“Dopo 14 anni di attesa da parte dei lavoratori della sanità privata, 3 anni di trattative e dopo essersi tirati indietro a un passo dalla firma definitiva, Maurizio Stirpe, vicepresidente di Confindustria, ci accusa di non mantenere i patti sul rinnovo del contratto della sanità privata”. Ad affermarlo sono i segretari generali di Fp Cgil, Cisl Fp e Uil Fpl, Serena Sorrentino, Maurizio Petriccioli e Michelangelo Librandi che, dopo l’intervista rilasciata da Stirpe a La Repubblica, tengono a rispondere al vicepresidente di Confindustria.

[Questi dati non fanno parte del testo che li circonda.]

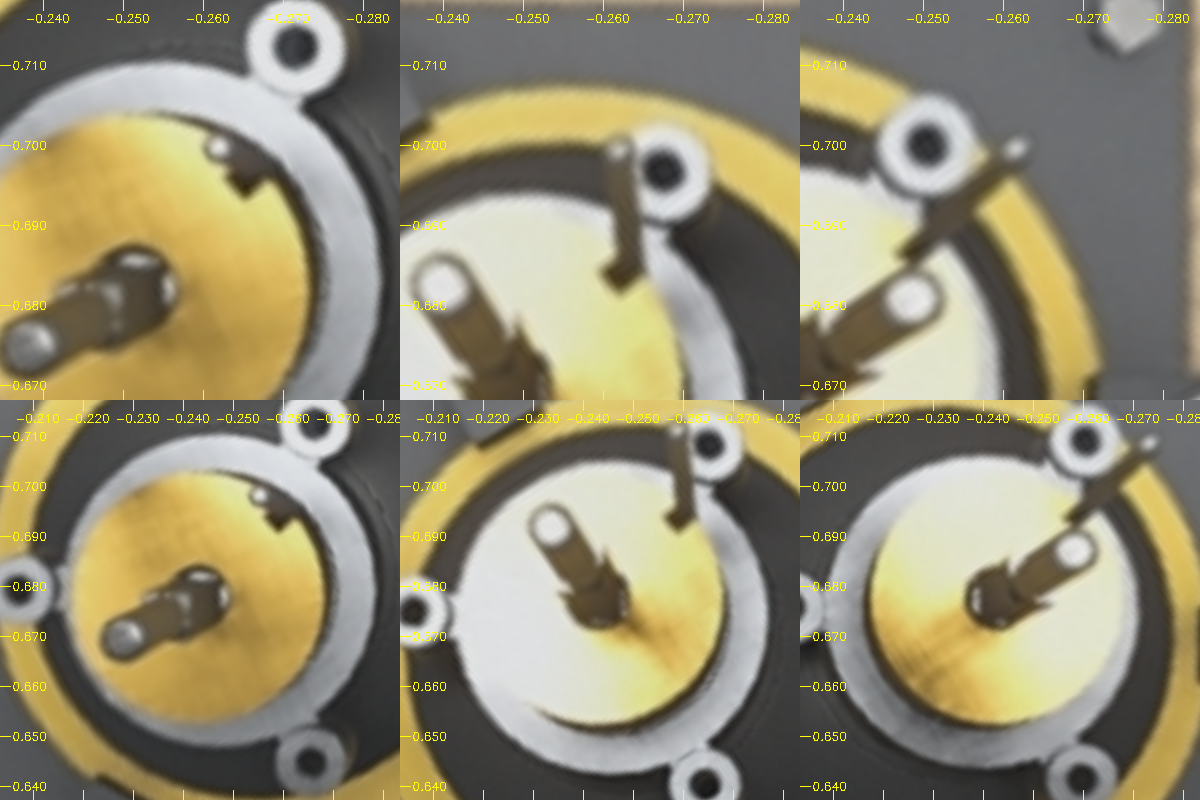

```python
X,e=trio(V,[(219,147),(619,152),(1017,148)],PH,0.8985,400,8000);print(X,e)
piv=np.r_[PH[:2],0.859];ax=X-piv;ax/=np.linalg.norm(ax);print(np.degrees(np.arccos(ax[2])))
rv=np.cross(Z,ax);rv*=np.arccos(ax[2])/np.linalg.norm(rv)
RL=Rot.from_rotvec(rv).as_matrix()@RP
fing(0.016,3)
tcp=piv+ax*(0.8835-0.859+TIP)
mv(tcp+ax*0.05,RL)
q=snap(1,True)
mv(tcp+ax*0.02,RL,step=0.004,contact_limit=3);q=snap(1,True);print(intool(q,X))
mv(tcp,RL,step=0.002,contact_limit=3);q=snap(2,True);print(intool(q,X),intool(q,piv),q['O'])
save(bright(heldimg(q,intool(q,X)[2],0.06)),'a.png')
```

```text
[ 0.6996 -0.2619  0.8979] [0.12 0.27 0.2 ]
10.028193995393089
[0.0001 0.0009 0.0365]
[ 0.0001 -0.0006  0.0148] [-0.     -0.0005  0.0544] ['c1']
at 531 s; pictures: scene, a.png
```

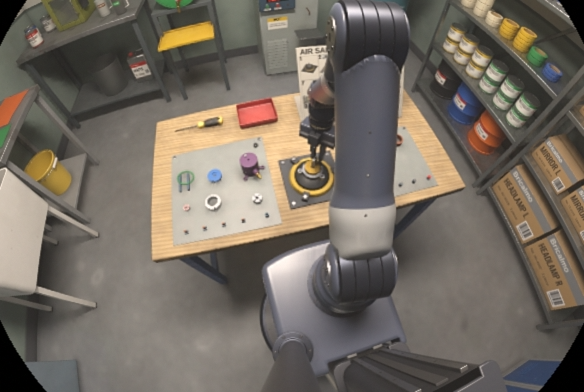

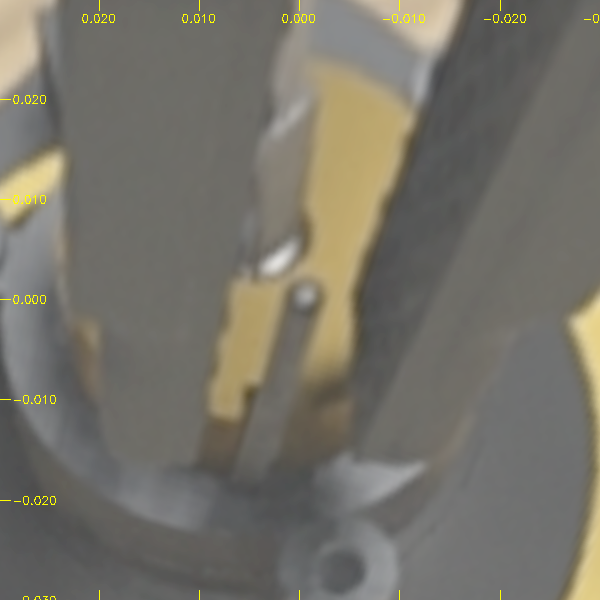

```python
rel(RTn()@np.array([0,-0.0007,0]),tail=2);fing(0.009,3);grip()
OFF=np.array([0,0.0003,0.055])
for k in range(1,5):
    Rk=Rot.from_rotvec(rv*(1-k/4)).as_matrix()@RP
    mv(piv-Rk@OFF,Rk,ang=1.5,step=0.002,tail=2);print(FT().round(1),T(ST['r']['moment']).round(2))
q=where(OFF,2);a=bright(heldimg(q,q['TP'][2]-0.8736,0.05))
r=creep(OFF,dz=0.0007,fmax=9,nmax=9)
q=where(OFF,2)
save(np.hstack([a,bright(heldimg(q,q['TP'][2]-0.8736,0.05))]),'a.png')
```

“Vorremmo ricordare a Stirpe che l’ultimo contratto rinnovato della sanità privata è quello del 2006. Il rinnovo del contratto della Sanità pubblica cui lui si riferisce è relativo al 2016/18 ed il precedente biennio economico era del 2008/09. Quindi intanto Stirpe dovrebbe sapere che nella sanità privata i lavoratori sono indietro di un biennio ed un triennio contrattuale. Poi ci dica dove è scritto che il contratto della sanità privata segue l’iter del CCNL pubblico, visto che afferma questo – affermano i segretari generali -. Ma mentre nel pubblico il blocco era legislativo, nel privato la scelta è stata dei datori di lavoro. Stirpe dovrebbe sapere che a fronte della richiesta di Cgil Cisl e Uil di recepire il testo unico su democrazia e rappresentanza, la sua federazione di riferimento Aiop ha posto la pregiudiziale della tutela di una organizzazione sindacale, peraltro non presente al tavolo, ma di loro riferimento, a proposito di regole”.
Proseguono i segretari: “Suona strano che un imprenditore affermi che rinnova un contratto solo se un terzo lo finanzia. Le imprese che si occupano di sanità privata in questi anni hanno fatto fior fior di profitti (basta andare a guardare i bilanci delle imprese dei vari presidenti di Aiop regionali. Molti gruppi sono quotati in borsa, molte regioni hanno rivalutato le tariffe, certo non quelle in piano di rientro dove però la sanità privata prende oltre il 40% dei servizi erogati ipotecando una bella fetta di torta derivante dal bilancio regionale per spesa sanitaria)”.
“Continuano a sfruttare lavoratori e hanno il coraggio di dire che il contratto siglato, e non sottoscritto in via definitiva da loro, non è innovativo perché non sposta quote di salario sul welfare contrattuale. In pratica per loro gli aumenti salariali andrebbero pagati dalle regioni e il contributo che loro vorrebbero metterci come datori di lavoro che fanno profitto con soldi pubblici è con benefit e prestazioni integrative erogate da soggetti che sono legati alle loro strutture. Così sono bravi tutti a fare gli imprenditori. Non c’è etica né giustizia in questo loro posizionamento, in più c’è il mancato riconoscimento del valore professionale dei lavoratori della sanità accreditata sia sul mancato rinnovo sia sulla mancata erogazione dei premi Covid ai dipendenti (nonostante le regioni abbiamo ipervalutato le tariffe Covid di ricoveri di pazienti, non solo di terapia intensiva ma anche dimissioni di pazienti Covid oramai fuori dalle cure intensive)”.
“Il ‘tem’ per la sanità privata è parametrato al tabellare del pubblico e il ‘tec’ le aziende non hanno voluto trasformarlo in contrattazione decentrata ma mantenerlo come premio legato alle giornate di presenza. Chi non rispetta i patti è la federazione di riferimento di Confindustria o forse *dovremmo* usare il plurale perché nel rinnovo è stato molto evidente che esistono diverse anime: proprio quella più in linea con le parole di Stirpe ha fatto saltare l’intesa per una questione di interessi territoriali e di gruppo. Vergogna! Quando ci si candida a gestire servizi pubblici si dovrebbe a cuore l’interesse generale pur facendo gli imprenditori, invece siamo alla garanzia che i diversi gruppi si accordino nelle singole regioni per avere garanzie sui loro interessi. Noi a questo ricatto ci siamo ribellati e per questo abbiamo proclamato lo sciopero di settore”, concludono Sorrentino, Petriccioli e Librandi.